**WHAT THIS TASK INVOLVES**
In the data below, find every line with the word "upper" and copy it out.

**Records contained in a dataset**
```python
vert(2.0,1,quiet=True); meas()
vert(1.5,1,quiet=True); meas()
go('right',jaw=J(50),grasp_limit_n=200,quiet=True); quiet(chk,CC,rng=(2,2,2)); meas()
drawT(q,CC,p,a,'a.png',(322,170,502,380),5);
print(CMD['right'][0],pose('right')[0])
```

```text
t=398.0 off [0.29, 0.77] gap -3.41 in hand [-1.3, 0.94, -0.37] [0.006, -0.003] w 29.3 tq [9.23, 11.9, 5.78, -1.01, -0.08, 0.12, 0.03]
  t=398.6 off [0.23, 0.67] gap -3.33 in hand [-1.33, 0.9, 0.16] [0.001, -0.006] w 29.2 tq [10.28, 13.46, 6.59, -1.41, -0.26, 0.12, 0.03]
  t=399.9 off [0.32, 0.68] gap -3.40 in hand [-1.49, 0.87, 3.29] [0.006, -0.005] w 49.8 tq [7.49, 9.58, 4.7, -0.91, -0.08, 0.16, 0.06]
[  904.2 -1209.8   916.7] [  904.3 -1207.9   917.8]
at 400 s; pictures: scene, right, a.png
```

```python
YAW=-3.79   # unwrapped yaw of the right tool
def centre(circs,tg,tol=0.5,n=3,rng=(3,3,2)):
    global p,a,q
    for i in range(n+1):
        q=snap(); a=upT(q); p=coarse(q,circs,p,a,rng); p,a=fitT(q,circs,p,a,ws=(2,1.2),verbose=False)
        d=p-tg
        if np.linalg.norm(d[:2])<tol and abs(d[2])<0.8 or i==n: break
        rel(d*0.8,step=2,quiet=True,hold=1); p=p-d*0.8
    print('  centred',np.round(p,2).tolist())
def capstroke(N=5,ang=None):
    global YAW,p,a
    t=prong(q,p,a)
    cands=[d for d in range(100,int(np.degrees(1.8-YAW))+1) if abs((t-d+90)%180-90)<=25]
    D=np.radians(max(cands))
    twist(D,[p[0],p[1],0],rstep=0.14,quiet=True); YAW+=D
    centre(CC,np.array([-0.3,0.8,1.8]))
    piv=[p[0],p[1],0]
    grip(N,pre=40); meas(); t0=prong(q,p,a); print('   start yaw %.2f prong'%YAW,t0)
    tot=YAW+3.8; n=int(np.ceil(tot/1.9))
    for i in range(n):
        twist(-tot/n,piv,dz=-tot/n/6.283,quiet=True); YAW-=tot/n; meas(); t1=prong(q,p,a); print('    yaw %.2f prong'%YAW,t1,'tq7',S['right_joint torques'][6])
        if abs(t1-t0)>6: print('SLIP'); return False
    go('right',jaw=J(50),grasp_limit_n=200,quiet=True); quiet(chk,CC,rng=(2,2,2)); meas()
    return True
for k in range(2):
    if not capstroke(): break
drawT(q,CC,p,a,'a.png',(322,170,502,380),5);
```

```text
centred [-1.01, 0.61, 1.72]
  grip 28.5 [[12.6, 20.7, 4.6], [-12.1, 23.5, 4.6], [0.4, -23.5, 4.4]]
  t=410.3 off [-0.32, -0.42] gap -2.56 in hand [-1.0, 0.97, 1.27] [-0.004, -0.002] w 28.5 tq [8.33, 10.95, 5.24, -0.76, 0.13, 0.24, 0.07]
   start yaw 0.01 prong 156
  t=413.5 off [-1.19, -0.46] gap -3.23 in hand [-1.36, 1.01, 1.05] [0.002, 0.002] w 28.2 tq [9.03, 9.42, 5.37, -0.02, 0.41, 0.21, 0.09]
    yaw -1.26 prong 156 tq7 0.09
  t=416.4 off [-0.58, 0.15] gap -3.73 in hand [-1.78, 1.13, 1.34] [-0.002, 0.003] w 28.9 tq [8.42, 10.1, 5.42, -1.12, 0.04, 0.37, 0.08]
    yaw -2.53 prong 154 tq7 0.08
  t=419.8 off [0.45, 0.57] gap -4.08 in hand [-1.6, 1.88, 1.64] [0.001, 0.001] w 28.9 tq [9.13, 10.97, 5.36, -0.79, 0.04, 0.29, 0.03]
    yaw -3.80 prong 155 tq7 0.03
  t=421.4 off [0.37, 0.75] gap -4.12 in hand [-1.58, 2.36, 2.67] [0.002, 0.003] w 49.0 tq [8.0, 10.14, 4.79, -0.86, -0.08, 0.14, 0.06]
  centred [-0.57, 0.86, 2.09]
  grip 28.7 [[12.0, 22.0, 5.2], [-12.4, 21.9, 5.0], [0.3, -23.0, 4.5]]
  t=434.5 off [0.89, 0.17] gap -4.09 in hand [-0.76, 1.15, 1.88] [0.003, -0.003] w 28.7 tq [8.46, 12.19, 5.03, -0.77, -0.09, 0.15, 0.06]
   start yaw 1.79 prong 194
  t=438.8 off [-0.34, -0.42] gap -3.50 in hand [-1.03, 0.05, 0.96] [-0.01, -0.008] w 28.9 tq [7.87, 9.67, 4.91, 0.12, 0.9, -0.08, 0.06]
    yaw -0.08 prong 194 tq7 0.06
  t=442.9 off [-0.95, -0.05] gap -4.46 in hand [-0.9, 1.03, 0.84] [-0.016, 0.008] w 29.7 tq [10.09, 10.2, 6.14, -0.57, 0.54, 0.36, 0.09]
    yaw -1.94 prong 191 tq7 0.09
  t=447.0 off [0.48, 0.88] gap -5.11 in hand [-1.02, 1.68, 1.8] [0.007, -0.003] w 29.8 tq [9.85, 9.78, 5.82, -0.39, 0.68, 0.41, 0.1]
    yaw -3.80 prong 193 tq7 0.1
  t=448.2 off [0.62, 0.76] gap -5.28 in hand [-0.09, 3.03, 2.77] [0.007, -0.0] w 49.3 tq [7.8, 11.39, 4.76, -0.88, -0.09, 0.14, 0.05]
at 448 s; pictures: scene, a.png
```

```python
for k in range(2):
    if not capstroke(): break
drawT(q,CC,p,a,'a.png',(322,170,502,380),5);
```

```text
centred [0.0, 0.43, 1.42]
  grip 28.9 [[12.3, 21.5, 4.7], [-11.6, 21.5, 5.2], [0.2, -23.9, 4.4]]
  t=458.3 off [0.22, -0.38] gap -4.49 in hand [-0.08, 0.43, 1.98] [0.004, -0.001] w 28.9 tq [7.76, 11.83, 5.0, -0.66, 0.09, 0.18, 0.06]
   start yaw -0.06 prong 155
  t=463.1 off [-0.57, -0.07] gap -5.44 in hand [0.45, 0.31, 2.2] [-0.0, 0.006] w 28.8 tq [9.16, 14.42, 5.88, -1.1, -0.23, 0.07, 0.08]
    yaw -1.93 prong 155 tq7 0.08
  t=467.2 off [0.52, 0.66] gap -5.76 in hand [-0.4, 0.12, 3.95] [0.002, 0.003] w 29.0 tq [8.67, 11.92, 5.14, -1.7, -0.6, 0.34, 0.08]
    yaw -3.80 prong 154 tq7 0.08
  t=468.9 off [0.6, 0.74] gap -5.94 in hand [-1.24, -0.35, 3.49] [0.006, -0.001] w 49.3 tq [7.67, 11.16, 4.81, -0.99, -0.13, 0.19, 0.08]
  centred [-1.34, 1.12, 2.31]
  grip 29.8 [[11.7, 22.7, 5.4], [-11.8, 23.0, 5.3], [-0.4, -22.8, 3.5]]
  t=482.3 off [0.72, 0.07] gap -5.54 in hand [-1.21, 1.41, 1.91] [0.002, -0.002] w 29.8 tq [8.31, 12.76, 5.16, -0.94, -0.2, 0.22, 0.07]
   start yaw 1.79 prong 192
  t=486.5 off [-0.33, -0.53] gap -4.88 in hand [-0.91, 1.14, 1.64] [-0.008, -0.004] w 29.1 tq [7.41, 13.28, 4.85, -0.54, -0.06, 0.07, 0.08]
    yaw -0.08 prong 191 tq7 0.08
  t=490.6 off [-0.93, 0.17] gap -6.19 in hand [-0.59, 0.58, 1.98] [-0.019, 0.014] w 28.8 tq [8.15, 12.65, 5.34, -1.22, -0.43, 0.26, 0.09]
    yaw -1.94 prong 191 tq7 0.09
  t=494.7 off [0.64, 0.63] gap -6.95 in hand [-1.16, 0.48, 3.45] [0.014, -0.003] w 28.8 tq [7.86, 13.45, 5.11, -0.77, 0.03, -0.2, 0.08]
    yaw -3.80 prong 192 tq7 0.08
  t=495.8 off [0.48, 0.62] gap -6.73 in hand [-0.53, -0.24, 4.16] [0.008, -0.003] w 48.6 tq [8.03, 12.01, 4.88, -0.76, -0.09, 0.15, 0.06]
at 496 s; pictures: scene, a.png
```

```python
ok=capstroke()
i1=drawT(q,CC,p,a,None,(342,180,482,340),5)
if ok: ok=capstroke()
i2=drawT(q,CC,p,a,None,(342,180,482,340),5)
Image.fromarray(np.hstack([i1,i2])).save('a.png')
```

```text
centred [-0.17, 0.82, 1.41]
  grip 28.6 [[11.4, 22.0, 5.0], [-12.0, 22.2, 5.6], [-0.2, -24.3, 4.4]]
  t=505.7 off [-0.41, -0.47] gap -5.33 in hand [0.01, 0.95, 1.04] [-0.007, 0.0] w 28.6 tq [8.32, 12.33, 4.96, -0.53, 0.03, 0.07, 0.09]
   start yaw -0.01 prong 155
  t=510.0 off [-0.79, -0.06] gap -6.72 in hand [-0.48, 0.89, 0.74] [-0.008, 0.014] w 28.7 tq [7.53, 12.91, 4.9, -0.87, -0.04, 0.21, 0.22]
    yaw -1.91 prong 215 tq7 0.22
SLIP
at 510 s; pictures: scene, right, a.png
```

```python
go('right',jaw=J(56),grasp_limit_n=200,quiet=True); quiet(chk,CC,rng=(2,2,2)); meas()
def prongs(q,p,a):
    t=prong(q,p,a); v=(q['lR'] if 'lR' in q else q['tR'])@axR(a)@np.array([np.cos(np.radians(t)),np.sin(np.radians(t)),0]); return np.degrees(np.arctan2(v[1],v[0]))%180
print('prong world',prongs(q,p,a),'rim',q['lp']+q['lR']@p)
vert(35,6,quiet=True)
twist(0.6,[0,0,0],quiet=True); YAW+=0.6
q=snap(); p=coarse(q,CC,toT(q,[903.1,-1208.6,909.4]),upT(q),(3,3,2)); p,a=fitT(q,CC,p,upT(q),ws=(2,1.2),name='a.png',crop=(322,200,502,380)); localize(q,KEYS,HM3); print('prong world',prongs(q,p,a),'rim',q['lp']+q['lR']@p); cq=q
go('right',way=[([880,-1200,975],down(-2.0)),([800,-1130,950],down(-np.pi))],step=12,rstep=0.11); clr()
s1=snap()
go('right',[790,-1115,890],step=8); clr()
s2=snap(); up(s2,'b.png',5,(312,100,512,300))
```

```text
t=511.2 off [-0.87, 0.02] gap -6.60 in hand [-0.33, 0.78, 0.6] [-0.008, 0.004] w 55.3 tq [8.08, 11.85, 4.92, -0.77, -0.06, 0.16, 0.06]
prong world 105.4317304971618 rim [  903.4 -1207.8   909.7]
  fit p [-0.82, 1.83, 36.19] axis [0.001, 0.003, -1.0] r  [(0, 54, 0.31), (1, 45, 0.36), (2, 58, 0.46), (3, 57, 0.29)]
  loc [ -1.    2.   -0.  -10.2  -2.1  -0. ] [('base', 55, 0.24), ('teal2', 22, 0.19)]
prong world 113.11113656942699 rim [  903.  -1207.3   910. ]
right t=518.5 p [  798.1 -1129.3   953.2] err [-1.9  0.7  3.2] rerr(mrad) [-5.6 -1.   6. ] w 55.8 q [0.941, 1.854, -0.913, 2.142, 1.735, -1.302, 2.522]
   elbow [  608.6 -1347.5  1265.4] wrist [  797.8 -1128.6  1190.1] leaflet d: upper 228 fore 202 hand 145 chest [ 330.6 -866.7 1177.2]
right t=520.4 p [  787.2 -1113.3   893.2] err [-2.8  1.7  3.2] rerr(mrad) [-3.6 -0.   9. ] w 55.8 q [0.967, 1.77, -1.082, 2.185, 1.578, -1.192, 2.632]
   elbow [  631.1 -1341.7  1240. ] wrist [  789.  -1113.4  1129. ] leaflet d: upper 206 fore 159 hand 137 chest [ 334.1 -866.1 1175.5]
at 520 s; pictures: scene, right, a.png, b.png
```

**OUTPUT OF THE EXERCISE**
   elbow [  608.6 -1347.5  1265.4] wrist [  797.8 -1128.6  1190.1] leaflet d: upper 228 fore 202 hand 145 chest [ 330.6 -866.7 1177.2]
   elbow [  631.1 -1341.7  1240. ] wrist [  789.  -1113.4  1129. ] leaflet d: upper 206 fore 159 hand 137 chest [ 334.1 -866.1 1175.5]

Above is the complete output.